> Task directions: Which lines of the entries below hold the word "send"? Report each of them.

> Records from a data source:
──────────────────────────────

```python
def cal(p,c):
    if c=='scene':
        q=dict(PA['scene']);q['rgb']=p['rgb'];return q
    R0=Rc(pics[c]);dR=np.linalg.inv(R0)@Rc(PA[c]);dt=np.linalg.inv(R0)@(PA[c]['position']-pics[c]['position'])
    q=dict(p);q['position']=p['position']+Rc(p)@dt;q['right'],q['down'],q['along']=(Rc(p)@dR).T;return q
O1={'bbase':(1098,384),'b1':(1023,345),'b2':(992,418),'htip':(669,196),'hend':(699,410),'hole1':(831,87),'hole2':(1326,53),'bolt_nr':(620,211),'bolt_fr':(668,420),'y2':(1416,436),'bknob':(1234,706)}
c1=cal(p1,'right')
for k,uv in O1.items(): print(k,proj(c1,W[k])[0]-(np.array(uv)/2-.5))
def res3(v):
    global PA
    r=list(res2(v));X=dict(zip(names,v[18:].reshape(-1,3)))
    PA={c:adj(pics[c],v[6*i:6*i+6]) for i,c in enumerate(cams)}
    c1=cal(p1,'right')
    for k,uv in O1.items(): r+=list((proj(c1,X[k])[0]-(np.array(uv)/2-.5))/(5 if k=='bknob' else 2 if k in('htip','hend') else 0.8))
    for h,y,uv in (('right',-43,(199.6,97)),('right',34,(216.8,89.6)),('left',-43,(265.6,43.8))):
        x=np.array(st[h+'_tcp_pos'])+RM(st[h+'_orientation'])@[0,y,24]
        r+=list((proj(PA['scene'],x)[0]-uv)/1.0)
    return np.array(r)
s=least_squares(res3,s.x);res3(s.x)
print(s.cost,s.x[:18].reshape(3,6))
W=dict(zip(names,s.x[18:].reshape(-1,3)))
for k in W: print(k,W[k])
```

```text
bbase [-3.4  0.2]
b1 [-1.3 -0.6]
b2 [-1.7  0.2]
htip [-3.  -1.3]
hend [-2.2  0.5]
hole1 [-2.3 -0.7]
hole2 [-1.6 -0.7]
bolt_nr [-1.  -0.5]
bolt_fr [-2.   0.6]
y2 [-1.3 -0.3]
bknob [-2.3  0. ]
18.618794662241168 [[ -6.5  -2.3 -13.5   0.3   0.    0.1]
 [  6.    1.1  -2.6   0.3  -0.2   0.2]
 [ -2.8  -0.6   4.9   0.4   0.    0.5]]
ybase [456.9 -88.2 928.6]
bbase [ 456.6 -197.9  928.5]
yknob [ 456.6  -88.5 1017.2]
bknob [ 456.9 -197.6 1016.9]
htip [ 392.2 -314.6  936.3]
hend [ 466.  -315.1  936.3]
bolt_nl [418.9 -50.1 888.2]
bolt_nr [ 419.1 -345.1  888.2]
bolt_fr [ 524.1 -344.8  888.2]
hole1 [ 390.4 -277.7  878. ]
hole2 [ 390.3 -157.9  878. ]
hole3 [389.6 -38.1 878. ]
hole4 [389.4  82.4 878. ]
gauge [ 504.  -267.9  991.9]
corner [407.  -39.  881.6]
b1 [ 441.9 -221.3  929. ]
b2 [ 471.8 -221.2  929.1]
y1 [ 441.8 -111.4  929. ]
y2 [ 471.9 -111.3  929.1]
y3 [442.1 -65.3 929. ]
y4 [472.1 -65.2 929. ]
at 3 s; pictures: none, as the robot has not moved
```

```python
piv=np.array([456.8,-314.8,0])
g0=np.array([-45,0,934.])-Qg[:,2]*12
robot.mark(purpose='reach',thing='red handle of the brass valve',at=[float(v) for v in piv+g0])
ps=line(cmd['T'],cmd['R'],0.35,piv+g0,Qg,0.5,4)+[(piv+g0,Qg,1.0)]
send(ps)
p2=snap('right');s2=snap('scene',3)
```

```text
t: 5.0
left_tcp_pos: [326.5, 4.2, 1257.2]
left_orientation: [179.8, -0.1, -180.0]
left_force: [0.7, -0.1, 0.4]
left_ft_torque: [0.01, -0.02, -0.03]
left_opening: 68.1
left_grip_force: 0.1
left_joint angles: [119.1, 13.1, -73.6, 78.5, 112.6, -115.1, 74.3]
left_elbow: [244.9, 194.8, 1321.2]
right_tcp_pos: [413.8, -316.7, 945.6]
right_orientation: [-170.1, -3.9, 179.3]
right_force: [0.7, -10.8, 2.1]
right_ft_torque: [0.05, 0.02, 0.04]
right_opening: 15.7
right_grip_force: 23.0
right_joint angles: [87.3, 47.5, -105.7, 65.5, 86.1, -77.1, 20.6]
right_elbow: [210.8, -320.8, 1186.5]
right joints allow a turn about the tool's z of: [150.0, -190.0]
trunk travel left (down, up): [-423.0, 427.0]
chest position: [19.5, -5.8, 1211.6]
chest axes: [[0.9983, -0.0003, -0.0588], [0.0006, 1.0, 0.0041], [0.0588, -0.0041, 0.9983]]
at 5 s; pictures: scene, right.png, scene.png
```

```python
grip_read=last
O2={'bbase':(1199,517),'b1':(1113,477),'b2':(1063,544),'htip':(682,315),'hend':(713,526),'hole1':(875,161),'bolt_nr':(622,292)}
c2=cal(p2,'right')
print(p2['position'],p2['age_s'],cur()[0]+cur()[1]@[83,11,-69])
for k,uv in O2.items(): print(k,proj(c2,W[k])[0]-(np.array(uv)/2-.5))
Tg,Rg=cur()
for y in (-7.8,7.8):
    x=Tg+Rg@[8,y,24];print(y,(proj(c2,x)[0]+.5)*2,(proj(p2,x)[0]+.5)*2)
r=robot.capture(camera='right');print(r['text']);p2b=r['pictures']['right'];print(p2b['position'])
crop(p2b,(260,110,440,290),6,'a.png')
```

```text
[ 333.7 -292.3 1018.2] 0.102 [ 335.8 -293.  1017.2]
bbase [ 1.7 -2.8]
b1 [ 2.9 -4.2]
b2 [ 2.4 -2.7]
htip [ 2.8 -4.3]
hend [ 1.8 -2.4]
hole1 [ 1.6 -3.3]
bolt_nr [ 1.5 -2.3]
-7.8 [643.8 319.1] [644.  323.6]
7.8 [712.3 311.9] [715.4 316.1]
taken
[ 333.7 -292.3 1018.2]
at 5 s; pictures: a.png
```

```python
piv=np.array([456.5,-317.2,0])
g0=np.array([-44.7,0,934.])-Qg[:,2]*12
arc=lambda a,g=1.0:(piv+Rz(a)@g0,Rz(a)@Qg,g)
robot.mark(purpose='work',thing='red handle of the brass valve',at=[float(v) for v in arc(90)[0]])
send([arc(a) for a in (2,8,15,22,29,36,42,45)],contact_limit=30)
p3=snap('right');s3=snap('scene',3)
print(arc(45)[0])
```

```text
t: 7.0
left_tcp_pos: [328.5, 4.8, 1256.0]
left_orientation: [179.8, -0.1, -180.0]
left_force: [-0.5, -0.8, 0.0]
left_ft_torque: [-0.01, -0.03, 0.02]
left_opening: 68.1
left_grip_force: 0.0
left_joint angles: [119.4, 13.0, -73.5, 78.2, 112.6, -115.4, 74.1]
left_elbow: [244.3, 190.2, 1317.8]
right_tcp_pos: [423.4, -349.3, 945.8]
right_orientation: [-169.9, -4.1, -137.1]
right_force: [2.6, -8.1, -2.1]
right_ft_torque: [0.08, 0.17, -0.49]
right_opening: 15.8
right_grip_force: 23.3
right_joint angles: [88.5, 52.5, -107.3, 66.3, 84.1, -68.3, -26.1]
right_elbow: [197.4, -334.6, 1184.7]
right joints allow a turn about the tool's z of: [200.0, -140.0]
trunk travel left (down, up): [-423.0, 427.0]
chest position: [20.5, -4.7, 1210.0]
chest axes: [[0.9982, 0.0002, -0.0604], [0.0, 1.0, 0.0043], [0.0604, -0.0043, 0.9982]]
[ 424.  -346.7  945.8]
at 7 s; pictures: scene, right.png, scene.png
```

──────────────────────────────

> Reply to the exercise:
send(ps)
send([arc(a) for a in (2,8,15,22,29,36,42,45)],contact_limit=30)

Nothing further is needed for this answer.